Он вознамерился заняться лечением больных, как полагается, и пошел в лавку, где продавались травы – она помещалась в конце улицы Темзы. Надо было пополнить свои лекарственные запасы, а в Лондоне легче было купить некоторые травы, чем собирать их на лугах и в лесах. Он еще раньше познакомился с хозяином этой лавки – невысоким суетливым человеком по имени Рольф Поллард. Робу он показался вполне сведущим аптекарем.
– Куда мне обратиться, чтобы наладить связи с другими лекарями? – поинтересовался у него Роб.
– Ну, здесь все ясно, мастер Коль, – в Лицей. Так называется собрание, где регулярно встречаются лекари нашего города. Подробности мне неизвестны, но их должен знать господин Руфус, – и показал на человека, стоявшего в противоположном конце комнаты – тот принюхивался к высушенной веточке портулака, стараясь определить, насколько крепко держится запах.
Поллард проводил Роба через всю свою лавку и познакомил с Обри Руфусом, лекарем с улицы Фенчерч.

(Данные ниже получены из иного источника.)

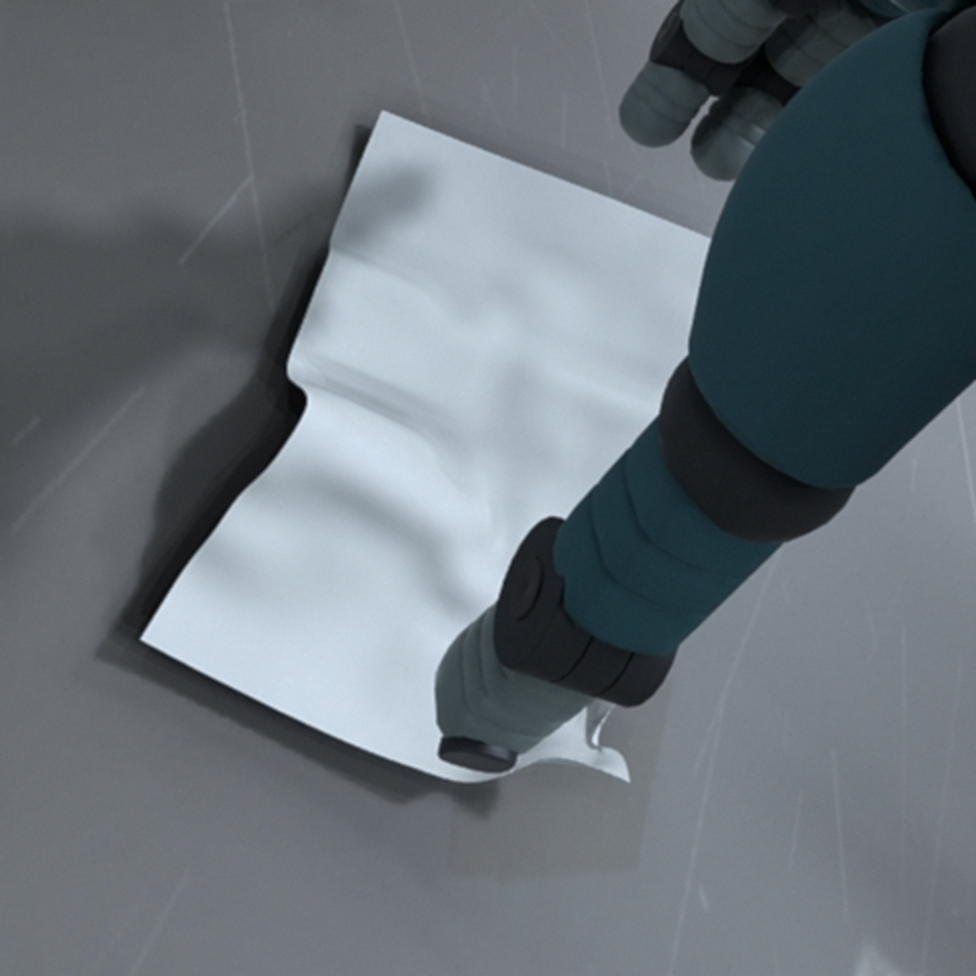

– Я рассказал мастеру Колю о Лицее лекарей, – сказал аптекарь, – да вот не мог припомнить никаких подробностей.
Руфус, рассудительный на вид человек, лет на десять старше Роба, пригладил рукой редеющие волосы и довольно любезно кивнул.
– Собрания проводятся каждый месяц, в первый понедельник вечером, когда наступает час обеда, в зале над таверной Иллингуорта на Корнхилле. Это хороший предлог, чтобы предаться обжорству. Еду и напитки каждый покупает себе за свои деньги.
– Требуется ли специальное приглашение?
– Вовсе нет. Туда может прийти любой лондонский лекарь. Но, если вам так хочется получить приглашение – что ж, я вас прямо сейчас и приглашаю, – приветливо откликнулся Руфус, и Роб с улыбкой поблагодарил его, а затем откланялся.
Так получилось, что в слякотный первый понедельник нового года он отправился к таверне Иллингуорта и оказался в компании двух десятков практикующих лекарей. Они сидели за столами, потягивали напитки, переговаривались и смеялись, а когда вошел Роб, стали исподволь с любопытством разглядывать его, как всякая компания разглядывает новичка.
Первым, кого он узнал, был Ханн, который при виде Роба помрачнел и прошептал что-то на ухо своему соседу. Но Обри Руфус, сидевший за другим столом, помахал Робу рукой, приглашая его к себе. Представил Робу четырех сидевших за столом лекарей, не забыл и им сказать, что Роб недавно приехал в их город и занялся практикой на улице Темзы.
Четыре пары глаз изучали вновь прибывшего с разной степенью мрачности и настороженности, подобно тому взгляду, которым встретил его Ханн.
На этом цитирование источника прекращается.